使用人の太郎冠者と次郎冠者が主人の嘘を見破り、さらに逆手にとる一連の出来事を滑稽に描いている。狂言演目としては、最も一般的に知られているもののひとつである。狂言の各流派に伝承されているが、細かな所作や台詞については違いがある。
砂糖の価値
日本で産業的な製糖が広まったのは江戸時代である[1]。それ以前の日本においては、砂糖は輸入に頼る貴重品であった。一方、狂言は室町時代から江戸時代初期にかけて発展してきた芸能であり、当時の価値観が反映されている。したがって﹃附子﹄の中で、主が毒だと嘘をついてまで﹁砂糖﹂という貴重品を使用人に見せたくなかったこと、太郎冠者らが争うように食べつくしたこと、どちらも道理である。
﹃附子﹄の原型
13世紀︵鎌倉時代︶に纏められた仏教説話集﹃沙石集﹄に﹃附子﹄の原型がある[2]。
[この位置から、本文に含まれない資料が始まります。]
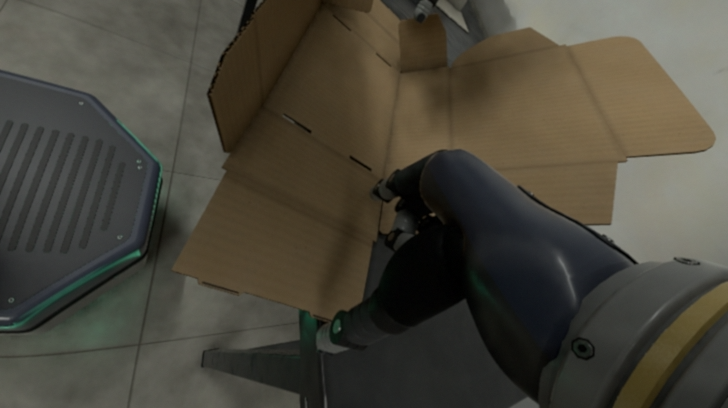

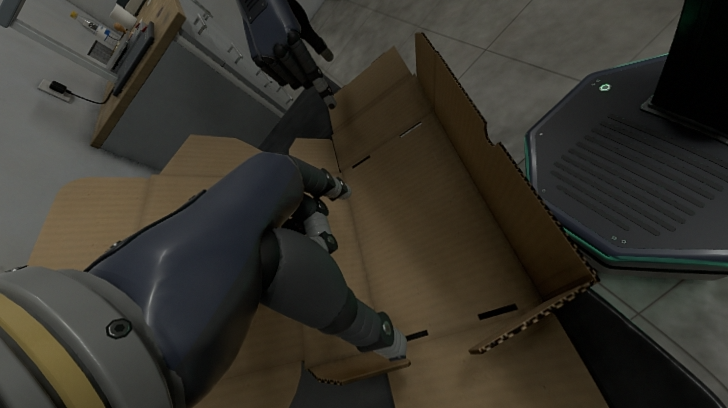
登場人物は坊主︵僧︶と小児である。時代が下って、﹁一休咄﹂として伝えられた話の中にも同系統の話がある。この﹃附子﹄も古くは登場人物が主人と太郎冠者・次郎冠者ではなく、坊主とふたりの新発意︵若い僧侶︶であった︵﹃天正狂言本﹄︶。また日本各地にも同系統の民話が伝えられており、﹃日本昔話事典﹄ではこれらを﹁飴は毒﹂型として分類している。この場合﹁毒﹂とする食品も、言い訳に壊す貴重品にも様々な変形が見られる。また朝鮮半島でも﹃慵齋叢話﹄に干し柿を毒であるとした似た話が収録されていることから[3]、東アジアに広く伝えられていた話であった可能性がある。